In the first factory Priestley visited, two thousand young women, “very natty in their coloured overalls”, pushed aside “what remained of the meat pies and fried plaice and chops they’d had for lunch” and sang “Oh Johnny, Oh Johnny, how you can love!” along with the orchestra.  The second factory was “grimmer and more masculine”, full of power and noise, shotblasters dressed like “divers or perhaps creatures from Mars”; the workers laughed heartily at the concert party of comedians telling what Priestley felt were old jokes.  Priestley praised these concerts for making the hard lives of these workers more enjoyable, and went on to express his life-long belief in the value of culture.
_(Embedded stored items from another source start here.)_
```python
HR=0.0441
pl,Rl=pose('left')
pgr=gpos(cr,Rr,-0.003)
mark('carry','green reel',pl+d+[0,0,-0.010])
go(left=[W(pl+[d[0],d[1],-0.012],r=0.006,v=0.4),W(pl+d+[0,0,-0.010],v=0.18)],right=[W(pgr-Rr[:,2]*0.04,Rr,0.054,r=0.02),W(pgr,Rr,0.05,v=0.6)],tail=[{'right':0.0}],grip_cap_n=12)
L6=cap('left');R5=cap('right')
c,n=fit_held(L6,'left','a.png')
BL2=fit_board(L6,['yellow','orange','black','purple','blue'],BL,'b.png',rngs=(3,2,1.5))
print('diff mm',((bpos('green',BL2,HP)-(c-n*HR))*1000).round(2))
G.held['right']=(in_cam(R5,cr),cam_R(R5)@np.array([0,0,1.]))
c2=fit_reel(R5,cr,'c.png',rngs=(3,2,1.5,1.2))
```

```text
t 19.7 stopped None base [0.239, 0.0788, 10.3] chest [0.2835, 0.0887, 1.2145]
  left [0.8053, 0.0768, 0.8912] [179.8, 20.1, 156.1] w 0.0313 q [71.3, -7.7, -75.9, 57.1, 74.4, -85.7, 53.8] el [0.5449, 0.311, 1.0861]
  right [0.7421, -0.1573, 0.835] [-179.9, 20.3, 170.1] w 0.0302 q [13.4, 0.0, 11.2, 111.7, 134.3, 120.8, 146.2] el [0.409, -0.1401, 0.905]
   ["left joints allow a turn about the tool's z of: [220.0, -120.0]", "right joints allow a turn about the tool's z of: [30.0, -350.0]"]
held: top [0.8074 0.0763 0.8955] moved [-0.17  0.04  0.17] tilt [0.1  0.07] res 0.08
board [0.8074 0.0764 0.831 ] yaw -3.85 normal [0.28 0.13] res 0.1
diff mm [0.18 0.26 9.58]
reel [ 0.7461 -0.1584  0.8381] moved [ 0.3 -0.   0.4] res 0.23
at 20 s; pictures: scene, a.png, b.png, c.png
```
Aircraft factory, from cover of US edition of Daylight on Saturday

Aircraft factory, from cover of US edition of Daylight on Saturday

As this piece shows, Priestley was fascinated by the new forms of social and cultural life that this war was creating so quickly, particularly in the great factories which had been hurriedly built to make the machines needed for war.  In the novel Daylight on Saturday, published in 1943, Priestley confined the action to the inside of an aircraft factory in the South Midlands, a working environment he compared to a cave, a mountain, or the bottom of the sea.  At the very end of the novel, it is Saturday and Priestley’s large cast of characters, a cross-section of the factory and of society, stream out into the open air, hope, and what feels like a new world, maybe a metaphor for the end of the war.  As Priestley himself noted in a letter to his publisher*, Daylight on Saturday offers a wartime parallel to his other great group novel about the world of work, Angel Pavement.  Both contain a rich variety of plots and perspectives, and use a work setting to bring unlikely people together and set up conflicts.

*Cited by Holger Klein in J.B. Priestley’s fiction (Lang, 2002) p.132.